China and 30-plus nations currently suffering under U.S.-imposed sanctions, including Russia, Cuba, Venezuela, Zimbabwe, Eritrea and Belarus, have been excluded from the summit. Pakistan, which was invited to the summit, announced on Wednesday it will not participate. However, Taiwan, which is an inalienable part of China's territory, is on the list of invitees.
Analysts said such a summit is to rally "democracies" against what the U.S. considers to be "authoritarian" states, and the main purpose is to reassert Washington's hegemony as the so-called leader of the free world in order to reinforce its current efforts to deploy a new anti-China containment strategy.
Stephen Ndegwa, a Nairobi-based communication expert and lecturer-scholar at the United States International University-Africa, said that the world has been fed a unilateral view of democracy for many years.

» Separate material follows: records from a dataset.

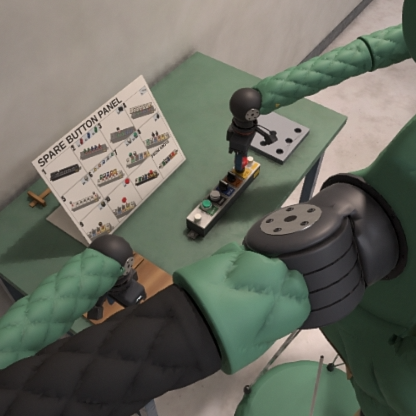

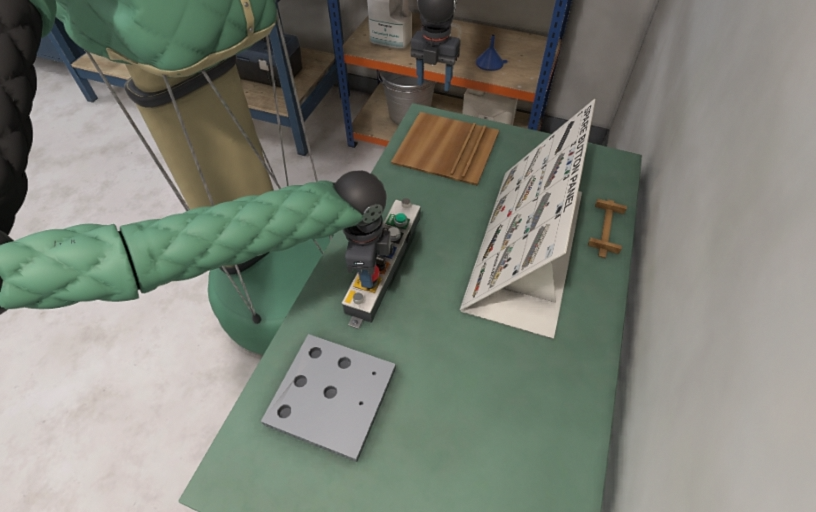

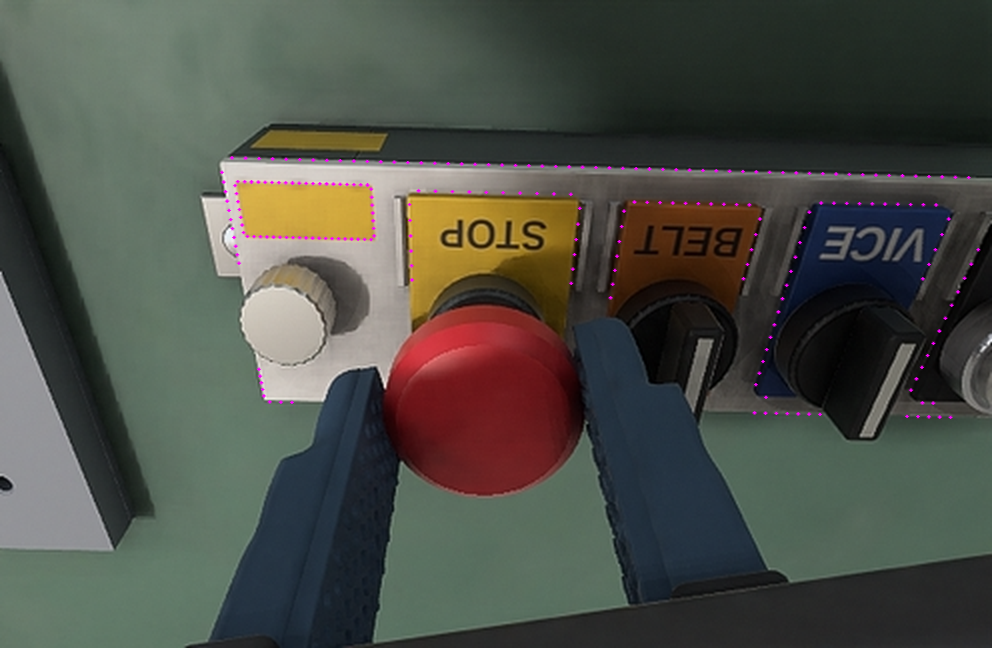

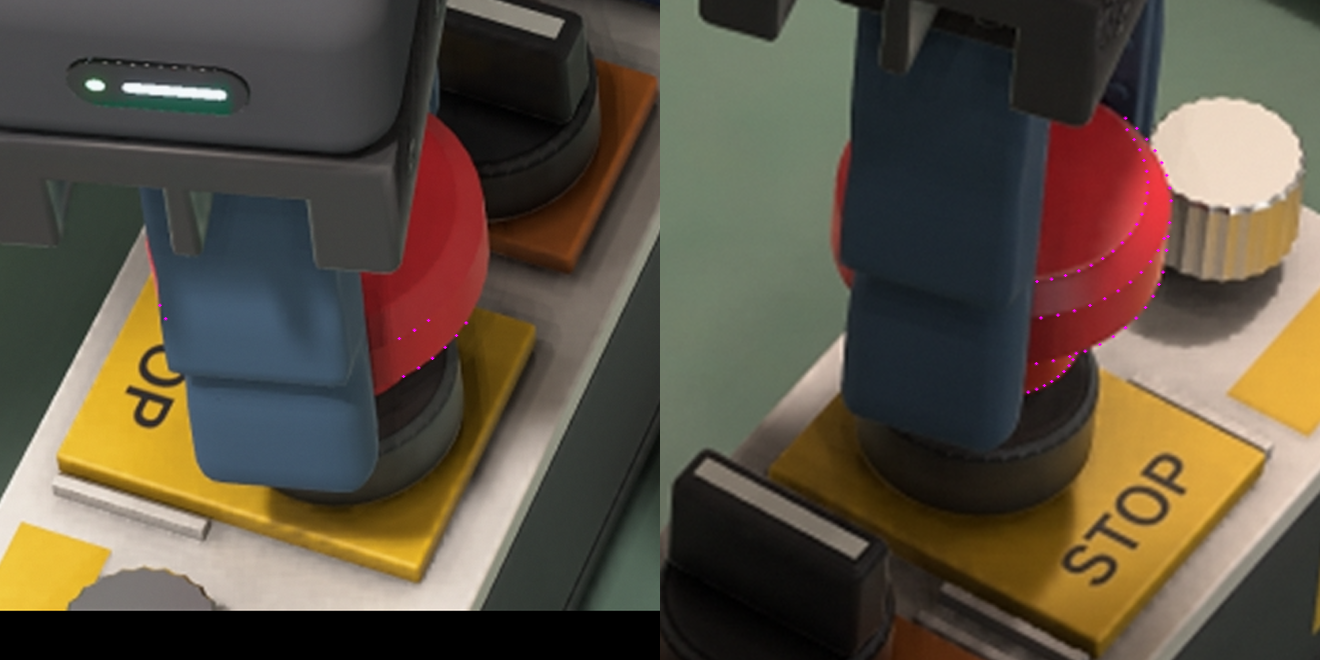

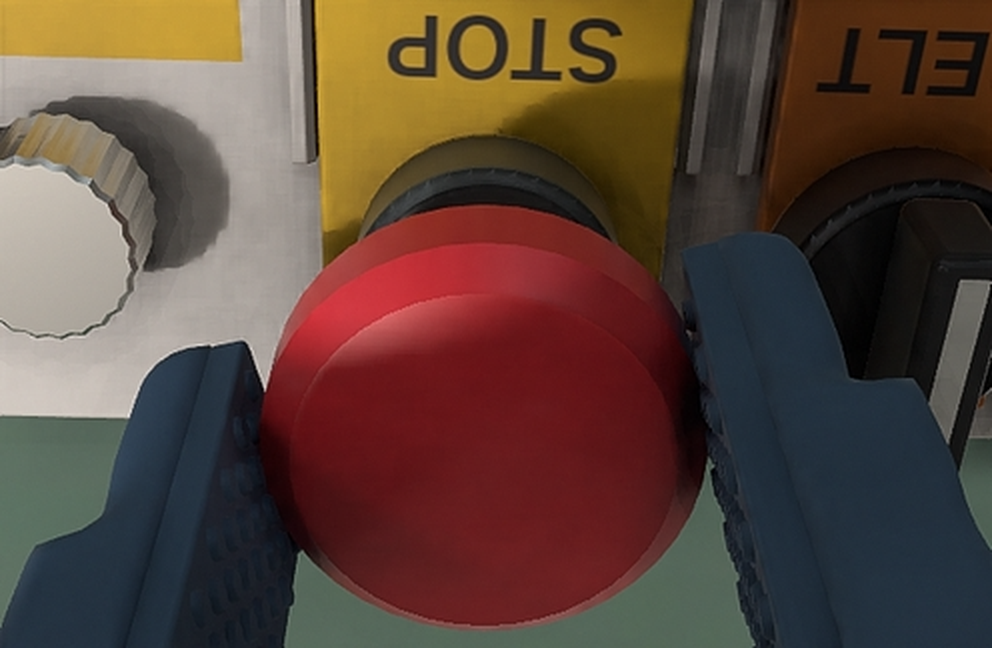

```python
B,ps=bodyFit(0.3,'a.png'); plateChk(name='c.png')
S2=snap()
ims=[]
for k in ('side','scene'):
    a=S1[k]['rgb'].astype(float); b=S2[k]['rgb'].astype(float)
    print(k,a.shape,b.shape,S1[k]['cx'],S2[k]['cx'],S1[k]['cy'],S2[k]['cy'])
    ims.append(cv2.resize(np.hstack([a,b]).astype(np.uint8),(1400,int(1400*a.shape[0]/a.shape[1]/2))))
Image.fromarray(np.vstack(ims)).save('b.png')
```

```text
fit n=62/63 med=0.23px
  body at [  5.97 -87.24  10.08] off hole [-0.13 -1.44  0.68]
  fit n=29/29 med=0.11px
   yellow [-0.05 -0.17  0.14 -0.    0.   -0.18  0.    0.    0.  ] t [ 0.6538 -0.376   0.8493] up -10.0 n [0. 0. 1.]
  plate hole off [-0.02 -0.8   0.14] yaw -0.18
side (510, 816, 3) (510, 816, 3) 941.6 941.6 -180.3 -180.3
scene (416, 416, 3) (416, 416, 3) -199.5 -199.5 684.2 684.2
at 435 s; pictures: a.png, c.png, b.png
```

The narrative has been based on notions that true democracy can only come from the West led by the U.S., which has adopted the carrot and stick approach in its perennial quest to "democratize" other countries, setting conditions for those who wish to have close relations with it, Ndegwa said.
However, he added, this coercion is gradually backfiring because of the gross interference of the U.S. in other countries' internal affairs and the crumbling of democracy in the U.S. as well.
Ndegwa commended China's whole-process people's democracy, saying that those who criticize China's political system fail to acknowledge that it is the only way to govern a country so vast and with a massive population of 1.4 billion people, the most populous globally.
"The Chinese truly follow the maxim that democracy is by the people and for the people."